I'm usually swamped,
with cars to loan.
Today I have neither
and no ringing phone.
No book to read,
no emails need response,
so I compose this bad poem,
and keep my boredom ensconced.
Thankyewverymuch.
Sail, I have to confess....I don't understand what's going on in your drabble.
BWAH! Good morning, empress, and may I suggest one small change, for rhythmic flow?
Tep, the picture I got from Sail's was her and a guy, playing an ongoing video game, her being better at it than the guy was, her feeling the need to somehow excuse that she was better at it than he was.
The scores started diverging, she began apologising.
That was the picture in my head, anyway.
BWAH! Good morning, empress, and may I suggest one small change, for rhythmic flow?
Please.
That's what I got from Sail's drabble also, along with the idea that her trivia scores were going to make her unwelcome in the In Crowd.

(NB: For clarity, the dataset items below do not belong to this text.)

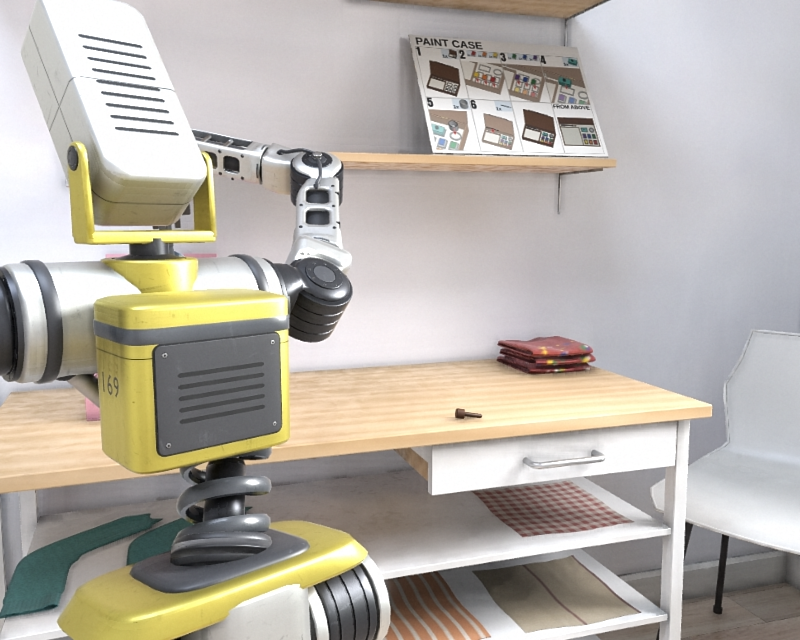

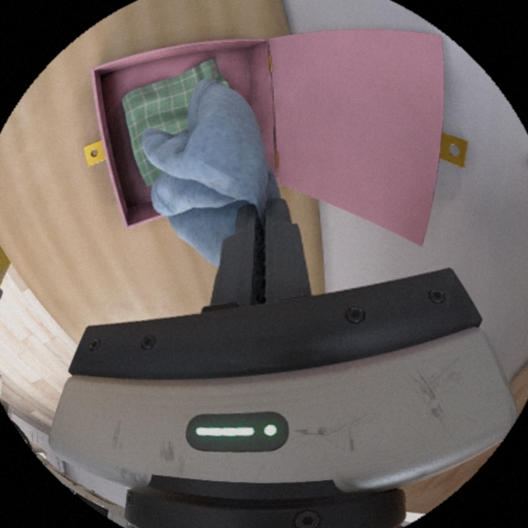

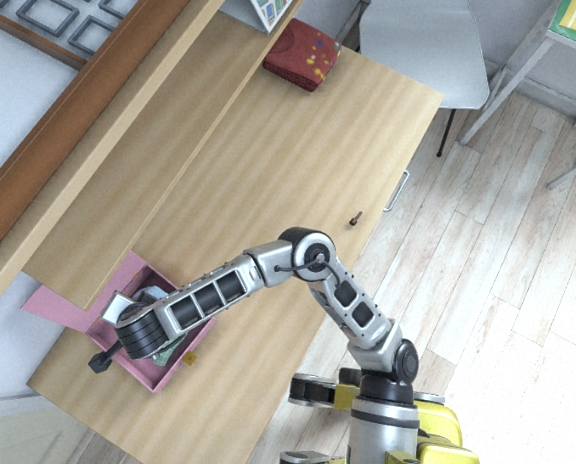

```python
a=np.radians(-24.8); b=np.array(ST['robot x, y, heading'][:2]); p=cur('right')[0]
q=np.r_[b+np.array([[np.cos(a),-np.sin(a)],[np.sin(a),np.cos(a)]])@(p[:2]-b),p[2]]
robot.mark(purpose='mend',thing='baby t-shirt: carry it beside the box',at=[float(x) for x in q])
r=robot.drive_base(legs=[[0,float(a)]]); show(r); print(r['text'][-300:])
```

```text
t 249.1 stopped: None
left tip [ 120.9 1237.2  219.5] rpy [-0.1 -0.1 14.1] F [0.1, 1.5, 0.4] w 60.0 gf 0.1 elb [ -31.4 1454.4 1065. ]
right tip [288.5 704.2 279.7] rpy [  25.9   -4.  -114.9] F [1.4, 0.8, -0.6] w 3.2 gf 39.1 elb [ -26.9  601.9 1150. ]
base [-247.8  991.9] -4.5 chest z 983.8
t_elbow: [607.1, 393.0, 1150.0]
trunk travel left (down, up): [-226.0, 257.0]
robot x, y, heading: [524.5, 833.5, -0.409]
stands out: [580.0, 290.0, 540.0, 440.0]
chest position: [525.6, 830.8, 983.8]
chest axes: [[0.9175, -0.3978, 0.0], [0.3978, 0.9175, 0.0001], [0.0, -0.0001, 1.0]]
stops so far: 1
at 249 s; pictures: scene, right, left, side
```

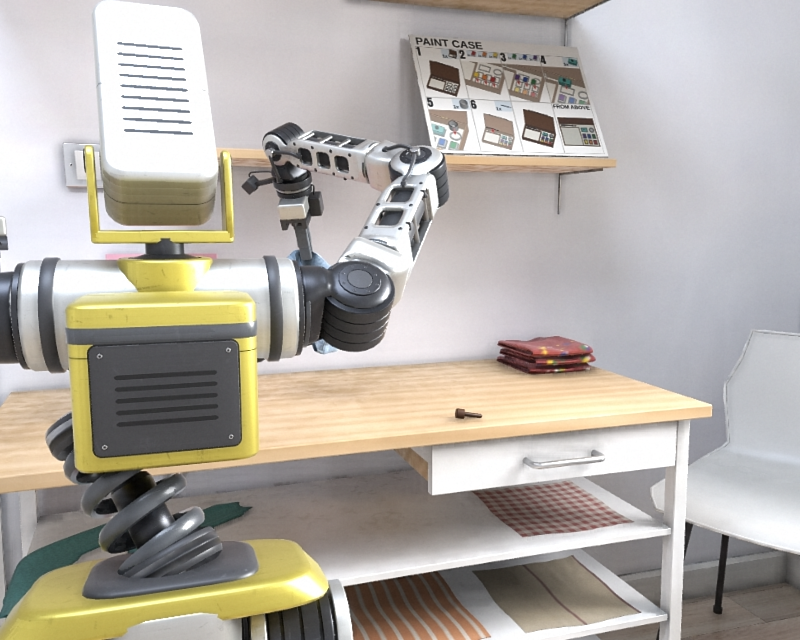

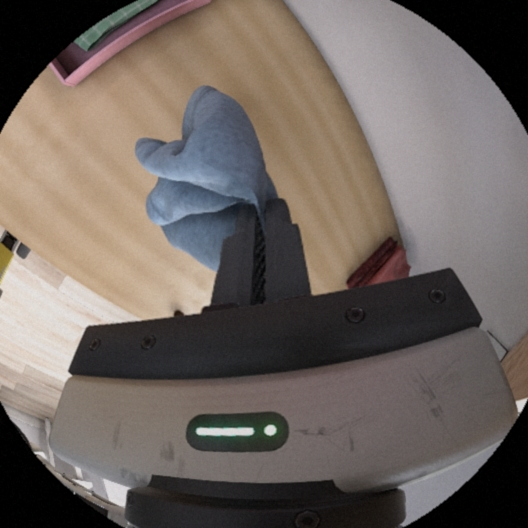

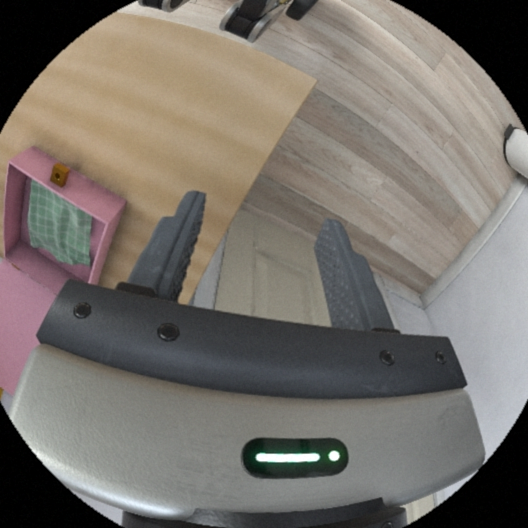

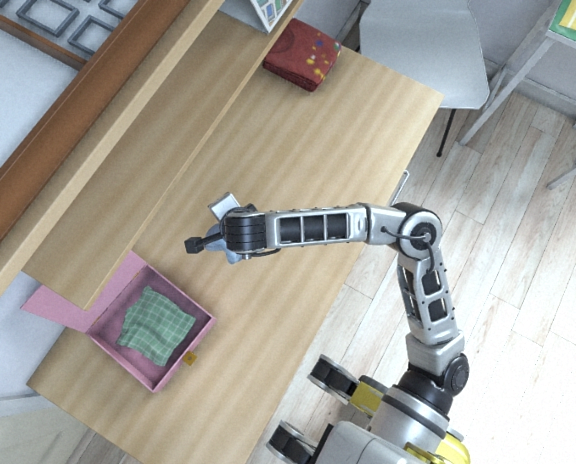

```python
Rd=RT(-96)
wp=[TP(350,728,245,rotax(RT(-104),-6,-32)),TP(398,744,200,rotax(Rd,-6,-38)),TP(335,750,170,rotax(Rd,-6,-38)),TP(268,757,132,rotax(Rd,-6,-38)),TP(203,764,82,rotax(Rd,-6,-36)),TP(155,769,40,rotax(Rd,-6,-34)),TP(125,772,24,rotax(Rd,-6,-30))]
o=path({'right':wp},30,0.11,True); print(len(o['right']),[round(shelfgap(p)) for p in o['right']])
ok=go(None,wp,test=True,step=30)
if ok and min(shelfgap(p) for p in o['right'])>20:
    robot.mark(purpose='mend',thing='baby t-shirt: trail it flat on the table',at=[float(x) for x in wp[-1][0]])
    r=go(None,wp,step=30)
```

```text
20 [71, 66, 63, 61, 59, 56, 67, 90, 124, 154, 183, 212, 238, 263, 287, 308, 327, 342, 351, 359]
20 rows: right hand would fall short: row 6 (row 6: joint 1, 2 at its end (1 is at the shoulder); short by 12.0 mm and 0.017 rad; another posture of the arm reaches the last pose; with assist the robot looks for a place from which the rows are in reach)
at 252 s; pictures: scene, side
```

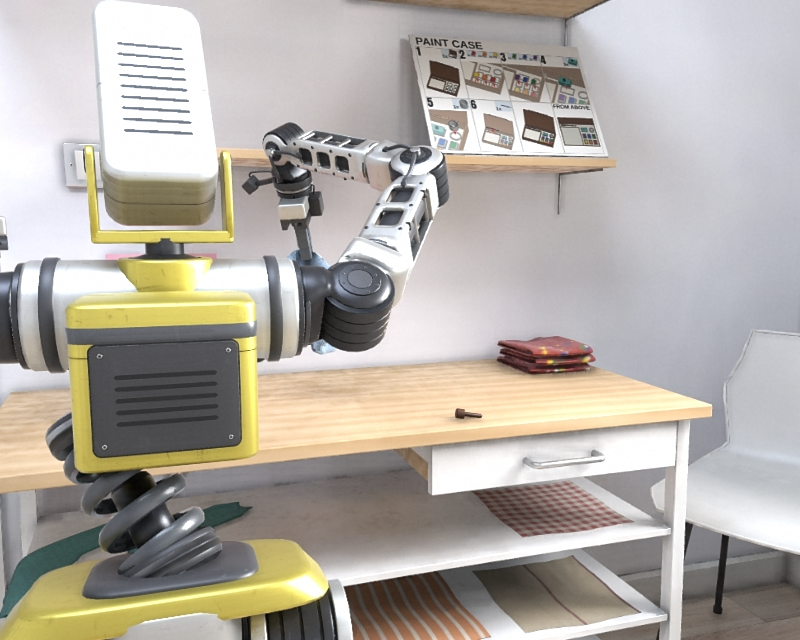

Dialogue's tough. It's double-tough. Characters can't talk like people really talk (proven to me by recording every conversation around me for a couple days), and yet to be realistic they can't say exactly what they are thinking/feeling either.
"There isn't enough
to keep me busy.
Customers are few;
I'm going crizizzy.
For the scan (scansion?):
There's not enough
to keep me busy
few customers
I'm going crizzizzy.
Keeps the two-two rhythm. Why yes, I have been writing a book section dealing extensively with bembe drumming and the clave rhythms Bo Diddley made famous...

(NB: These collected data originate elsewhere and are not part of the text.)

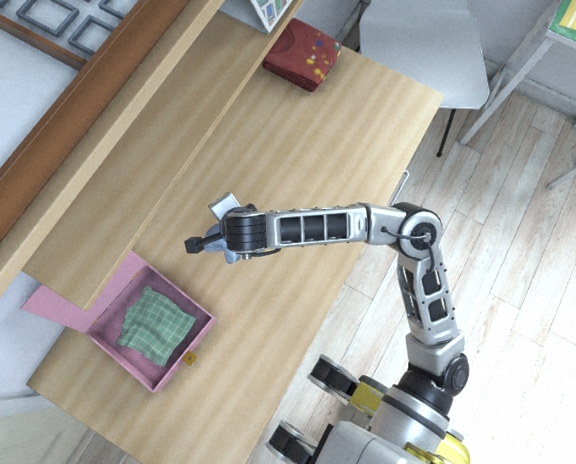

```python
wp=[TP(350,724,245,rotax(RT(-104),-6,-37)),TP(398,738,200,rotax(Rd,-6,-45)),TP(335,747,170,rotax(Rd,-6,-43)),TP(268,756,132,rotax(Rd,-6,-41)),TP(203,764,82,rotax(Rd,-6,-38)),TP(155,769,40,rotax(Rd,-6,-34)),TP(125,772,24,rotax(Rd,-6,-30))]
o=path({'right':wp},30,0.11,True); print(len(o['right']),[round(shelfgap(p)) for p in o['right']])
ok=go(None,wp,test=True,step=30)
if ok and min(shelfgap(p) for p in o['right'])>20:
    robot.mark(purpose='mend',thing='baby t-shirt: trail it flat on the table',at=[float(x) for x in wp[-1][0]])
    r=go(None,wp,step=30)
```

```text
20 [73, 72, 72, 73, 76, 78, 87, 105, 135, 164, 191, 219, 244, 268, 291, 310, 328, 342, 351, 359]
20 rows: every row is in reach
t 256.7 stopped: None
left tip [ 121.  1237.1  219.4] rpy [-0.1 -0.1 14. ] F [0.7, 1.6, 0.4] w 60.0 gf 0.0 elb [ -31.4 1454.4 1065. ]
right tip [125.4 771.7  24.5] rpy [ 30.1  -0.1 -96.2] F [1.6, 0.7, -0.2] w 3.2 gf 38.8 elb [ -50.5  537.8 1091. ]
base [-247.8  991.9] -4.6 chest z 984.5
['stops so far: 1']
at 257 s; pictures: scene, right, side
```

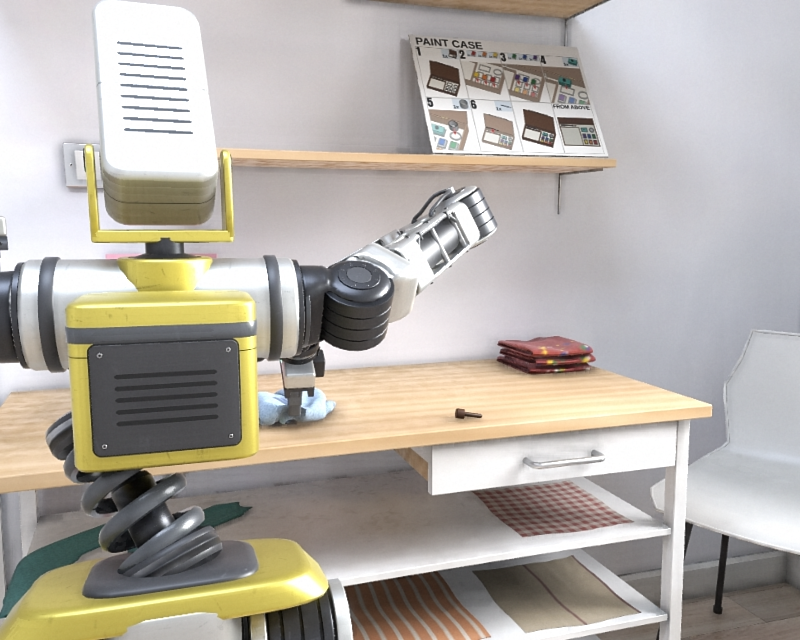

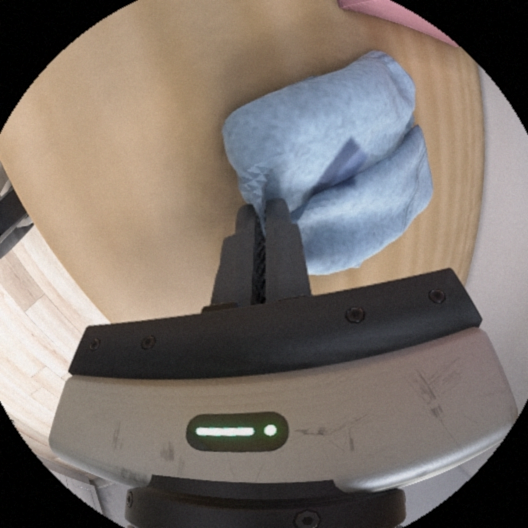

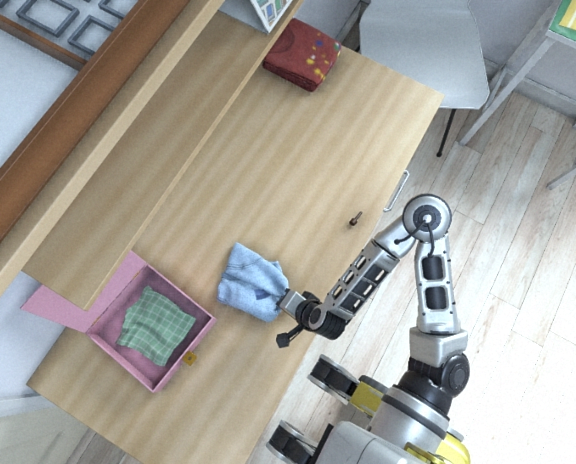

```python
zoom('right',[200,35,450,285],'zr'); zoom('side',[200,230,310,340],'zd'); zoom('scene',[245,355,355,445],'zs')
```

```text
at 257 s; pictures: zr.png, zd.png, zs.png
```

Characters can't talk like people really talk (proven to me by recording every conversation around me for a couple days)
Huh. Mine do. I read every chapter section aloud. Specifically in the Kinkaids, JP's voice is very much the voice of the man I remember, and I want it stone dead perfect, his voice. So far, so good; my friends and family who knew him are all agreed on that. My sister read a few paragraphs on London Calling, misted up, and said "That just really brings him back - I miss him."

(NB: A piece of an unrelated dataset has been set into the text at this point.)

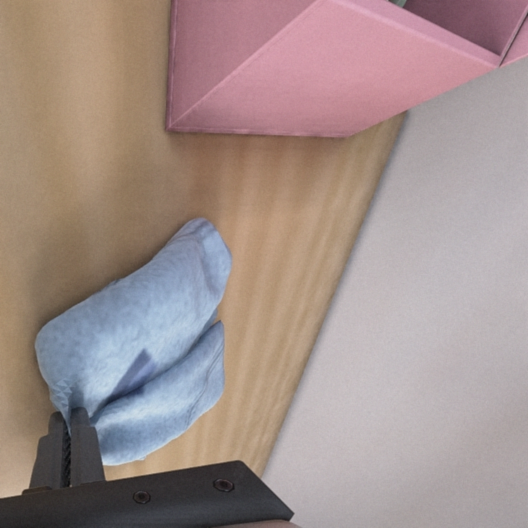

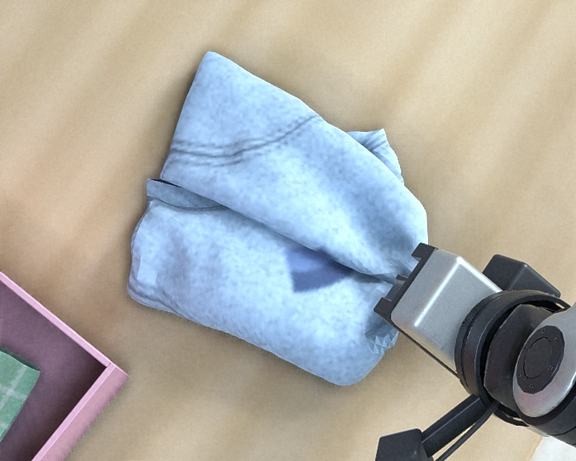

So they can, but it's tricky.
I like that much better, Deb. Thank you.
I didn't mean
voice
exactly, deb. That definitely needs to be real. I meant filling the page with "um..uh...yeah, it's like, you know...I had this thing - hang on. Yeah, I had this thing that was um like this big, and I don't know, um, where it could've gone...uh, what's the word for a thing that, you know"
You can do that for
a
character, to make a point and draw the character, but doing it for everybody would drive readers nuts.
Although, it's possible that I am surrounded by particularly poor speakers.